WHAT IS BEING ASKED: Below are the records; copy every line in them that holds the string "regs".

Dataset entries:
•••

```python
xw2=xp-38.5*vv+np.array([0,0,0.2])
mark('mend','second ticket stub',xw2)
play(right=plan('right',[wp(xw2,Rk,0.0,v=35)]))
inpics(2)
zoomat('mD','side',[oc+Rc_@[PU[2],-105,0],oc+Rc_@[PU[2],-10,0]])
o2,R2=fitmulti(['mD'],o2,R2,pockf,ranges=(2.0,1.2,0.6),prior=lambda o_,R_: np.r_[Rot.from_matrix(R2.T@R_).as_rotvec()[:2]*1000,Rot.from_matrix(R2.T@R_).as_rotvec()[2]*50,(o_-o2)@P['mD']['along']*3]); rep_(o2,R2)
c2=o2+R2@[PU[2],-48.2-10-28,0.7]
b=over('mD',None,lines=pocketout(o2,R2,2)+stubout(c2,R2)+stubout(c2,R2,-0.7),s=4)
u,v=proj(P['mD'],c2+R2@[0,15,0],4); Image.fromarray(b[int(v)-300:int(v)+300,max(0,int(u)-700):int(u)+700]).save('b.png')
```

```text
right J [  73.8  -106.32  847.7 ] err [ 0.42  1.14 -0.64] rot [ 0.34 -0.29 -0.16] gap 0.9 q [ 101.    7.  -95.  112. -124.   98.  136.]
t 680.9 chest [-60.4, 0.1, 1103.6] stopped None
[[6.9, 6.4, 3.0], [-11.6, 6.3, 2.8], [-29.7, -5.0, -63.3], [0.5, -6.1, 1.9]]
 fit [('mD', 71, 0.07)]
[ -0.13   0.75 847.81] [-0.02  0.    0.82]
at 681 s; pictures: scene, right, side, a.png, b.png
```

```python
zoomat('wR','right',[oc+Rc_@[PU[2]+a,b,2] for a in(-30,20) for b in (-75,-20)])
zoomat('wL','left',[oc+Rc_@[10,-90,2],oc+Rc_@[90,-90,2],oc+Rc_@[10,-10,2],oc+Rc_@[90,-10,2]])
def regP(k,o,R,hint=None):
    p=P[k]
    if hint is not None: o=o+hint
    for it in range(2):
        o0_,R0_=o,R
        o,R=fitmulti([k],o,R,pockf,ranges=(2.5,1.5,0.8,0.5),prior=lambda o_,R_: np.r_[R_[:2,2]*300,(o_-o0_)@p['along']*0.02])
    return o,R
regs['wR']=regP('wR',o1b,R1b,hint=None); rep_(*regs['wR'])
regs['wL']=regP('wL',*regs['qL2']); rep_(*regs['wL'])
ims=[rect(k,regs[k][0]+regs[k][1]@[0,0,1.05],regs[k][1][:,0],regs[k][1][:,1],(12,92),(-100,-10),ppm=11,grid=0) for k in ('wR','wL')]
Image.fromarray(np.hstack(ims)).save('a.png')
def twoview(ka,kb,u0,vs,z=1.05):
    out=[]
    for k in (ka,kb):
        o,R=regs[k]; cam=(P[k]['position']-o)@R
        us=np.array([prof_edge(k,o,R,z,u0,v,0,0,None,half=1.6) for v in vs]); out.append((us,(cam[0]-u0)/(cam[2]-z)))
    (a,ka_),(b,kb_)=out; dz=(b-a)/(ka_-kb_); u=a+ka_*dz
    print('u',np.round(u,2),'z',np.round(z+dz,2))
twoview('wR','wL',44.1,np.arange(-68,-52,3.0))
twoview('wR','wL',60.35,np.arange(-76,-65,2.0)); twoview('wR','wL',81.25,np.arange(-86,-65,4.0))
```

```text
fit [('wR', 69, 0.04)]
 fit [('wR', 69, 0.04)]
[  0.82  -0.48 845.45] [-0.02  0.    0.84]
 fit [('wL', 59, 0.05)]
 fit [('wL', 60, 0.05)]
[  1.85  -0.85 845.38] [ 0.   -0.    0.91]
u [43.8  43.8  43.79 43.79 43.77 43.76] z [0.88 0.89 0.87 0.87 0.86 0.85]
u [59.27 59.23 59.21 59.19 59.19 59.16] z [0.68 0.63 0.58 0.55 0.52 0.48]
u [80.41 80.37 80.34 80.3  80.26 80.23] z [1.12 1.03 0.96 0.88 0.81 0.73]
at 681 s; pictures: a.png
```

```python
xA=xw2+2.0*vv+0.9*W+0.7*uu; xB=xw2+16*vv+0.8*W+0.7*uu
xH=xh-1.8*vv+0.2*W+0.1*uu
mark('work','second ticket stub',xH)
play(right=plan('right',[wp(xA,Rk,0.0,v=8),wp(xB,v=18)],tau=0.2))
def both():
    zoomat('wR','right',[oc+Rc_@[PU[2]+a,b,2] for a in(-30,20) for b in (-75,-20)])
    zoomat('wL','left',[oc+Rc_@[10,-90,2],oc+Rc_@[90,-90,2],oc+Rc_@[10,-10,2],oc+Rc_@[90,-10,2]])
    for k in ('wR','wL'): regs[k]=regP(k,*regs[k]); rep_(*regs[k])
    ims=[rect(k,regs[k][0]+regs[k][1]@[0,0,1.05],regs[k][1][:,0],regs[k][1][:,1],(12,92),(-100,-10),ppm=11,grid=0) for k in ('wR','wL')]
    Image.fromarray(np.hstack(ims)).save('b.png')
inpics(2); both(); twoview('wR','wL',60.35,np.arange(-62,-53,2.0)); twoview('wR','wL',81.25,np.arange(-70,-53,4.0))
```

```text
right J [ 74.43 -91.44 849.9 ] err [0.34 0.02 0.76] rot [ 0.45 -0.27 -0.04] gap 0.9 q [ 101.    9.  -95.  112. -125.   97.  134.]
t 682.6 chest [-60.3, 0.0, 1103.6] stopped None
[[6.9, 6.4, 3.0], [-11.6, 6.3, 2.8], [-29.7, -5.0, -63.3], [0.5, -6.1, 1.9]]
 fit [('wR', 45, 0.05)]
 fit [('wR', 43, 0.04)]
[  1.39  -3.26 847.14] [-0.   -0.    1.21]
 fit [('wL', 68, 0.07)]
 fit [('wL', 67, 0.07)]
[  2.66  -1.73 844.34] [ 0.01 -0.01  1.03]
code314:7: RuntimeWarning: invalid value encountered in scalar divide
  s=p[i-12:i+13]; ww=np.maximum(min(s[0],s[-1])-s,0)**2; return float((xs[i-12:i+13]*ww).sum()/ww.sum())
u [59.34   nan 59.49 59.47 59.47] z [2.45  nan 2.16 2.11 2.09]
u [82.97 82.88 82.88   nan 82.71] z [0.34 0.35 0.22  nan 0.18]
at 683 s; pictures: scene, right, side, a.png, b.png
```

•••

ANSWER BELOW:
regs['wR']=regP('wR',o1b,R1b,hint=None); rep_(*regs['wR'])
regs['wL']=regP('wL',*regs['qL2']); rep_(*regs['wL'])
ims=[rect(k,regs[k][0]+regs[k][1]@[0,0,1.05],regs[k][1][:,0],regs[k][1][:,1],(12,92),(-100,-10),ppm=11,grid=0) for k in ('wR','wL')]
        o,R=regs[k]; cam=(P[k]['position']-o)@R
    for k in ('wR','wL'): regs[k]=regP(k,*regs[k]); rep_(*regs[k])
    ims=[rect(k,regs[k][0]+regs[k][1]@[0,0,1.05],regs[k][1][:,0],regs[k][1][:,1],(12,92),(-100,-10),ppm=11,grid=0) for k in ('wR','wL')]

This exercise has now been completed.